The final twist comes when poem XXII reveals that the Narradora is in fact none other than Ismene, Antígona's sister, and she explains her involvement (XXII, p. 99):

The deaths of this story come to me
not so that I make a trade of telling other people's misfortunes:
They come to me, and so vividly, because they are my own misfortune:
I am the sister who was hand-tied by fear.

When initially requested to help bury her brother by Antígona, Ismene found herself unable to act, ‘hand-tied by fear’ (maniatada). The narrative she has told is thus the confession of her shame, and her effort to commemorate rather than forget the traumatic events she fearfully and futilely tried to escape. Her final, similarly manual, gesture, now that she has been freed from the manacles of fear, consists in picking up the death mask of Polinices and pouring a libation to it. P.D. lucidly interprets these manual, embodied gestures as addressing a frail hope that remembrance and a tribute to the dead may in some way be restorative, reparative, may ‘open spaces for new realities’, while ‘conspiring’ with the canonical past (pp. 122–30).
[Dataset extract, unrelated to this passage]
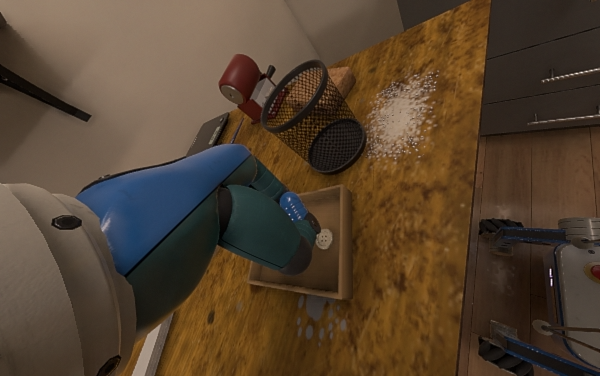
This book does great service to the text of Watanabe, which now becomes, for the first time, fully available to an English reading public. It will not fail to leave its imprint in classical reception studies. The thoughtful essays, while sometimes admittedly a little heavy on theoretical references, do a truly remarkable job in their sensitive, delicate interpretation of this great work of literary art, genuinely adding to the readers’ appreciation and understanding.